11Mit einem Tag der offenen Tür vom Samstag, 12. Mai, feiert die Gemeinde Oberriet die ARA-Sanierung, die dreieinhalb Jahre dauerte und 9,45 Millionen Franken kostet.

OBERRIET. «Unsere ARA hat seit 1972 immer tadellos funktioniert», erklärte der Oberrieter Gemeindepräsident Walter Hess an der gestrigen Medienkonferenz. In den letzten Jahren seien immer mehr Einwohner und Firmen nach Oberriet gezogen, so dass der Gemeinderat 1994 beschlossen habe, die Anlage zu erneuern. «Die jetzige Anlage erfüllt alle Vorschriften, so dass wir unser Abwasser umweltgerecht entsorgen», meinte Bauverwalter Harald Herrsche.

Etwas Natürliches

13«Eine Kläranlage ist etwas Natürliches», meinte Klärmeister Roman Benz. Es sei wichtig, das Abwasser so gut zu reinigen, dass es ohne Bedenken der Natur übergeben werden könne.
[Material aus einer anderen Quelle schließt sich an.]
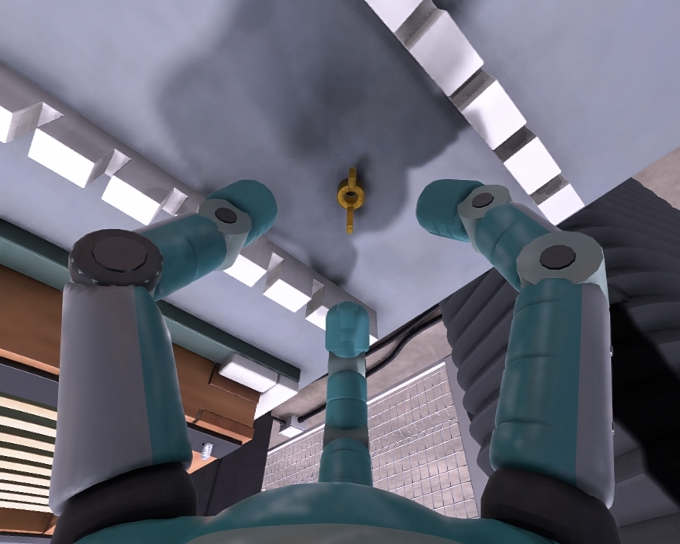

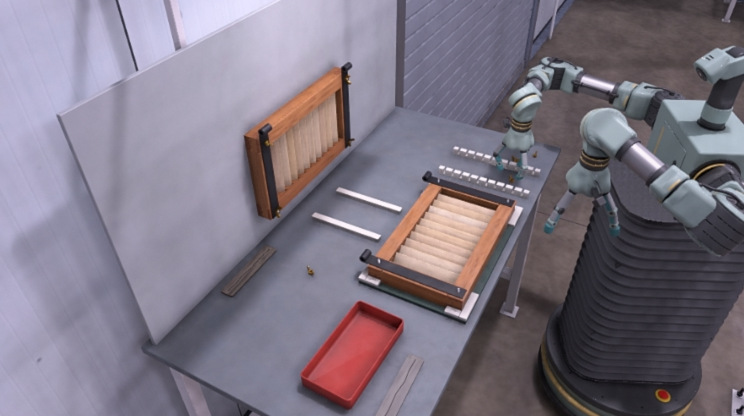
Bei der knapp vierjährigen Bauzeit musste die Kläranlage weiterhin funktionieren, so dass Klärmeister Benz alle Hände voll zu tun hatte; er koordinierte die Arbeiten der verschiedenen Ingenieure. «Wäh- rend der ganzen Bauzeit haben wir die Messwerte immer eingehalten», sagte Benz.

Mehrere Etappen

14In einer ersten Etappe wurde 1996/1997 der Werkleitungsstollen erstellt. 1997 erfolgte der Bau des Vorfaulraumes. In der dritten Phase 1997 und 1998 erstellte man die neuen Belüftungsbecken, das Nachklärbecken und die Gebläsestation. 1999 realisierte man den grössten Teil der Rohranlage für die Verfahrensleitungen und die neue Elektrostrasse. Im Jahre 2000 erfolgte die Anpassung und Sanierung der bestehenden alten Becken an die neuen Verhältnisse. Die Umfahrungsrinne und ein Teil der Rücklaufschlammrinnen wurden erstellt. Das Vorklärbecken wurde verkürzt und statisch verstärkt. Der mechanisch-biologische Anlageteil konnte im Juli 2000 in Betrieb genommen werden. Neue Steuerschränke in der Betriebszentrale mit den entsprechenden Elektroinstallationen, der Messtechnik und dem Automatisierungssystem erfolgte im Jahr 2000. Zurzeit werden an dieses System auch noch die Aussenwerke laufend aufgeschaltet.

Neue Philosophie

15Bis vor zehn Jahren war das Leitungssystem mit einigen wenigen Ausnahmen auf das Mischverfahren ausgelegt. Man fasste alles anfallende Wasser und leitete es der ARA zu. Heute wird das Schmutzwasser der ARA direkt zugeführt und das Regenwasser lässt man an Ort und Stelle versickern.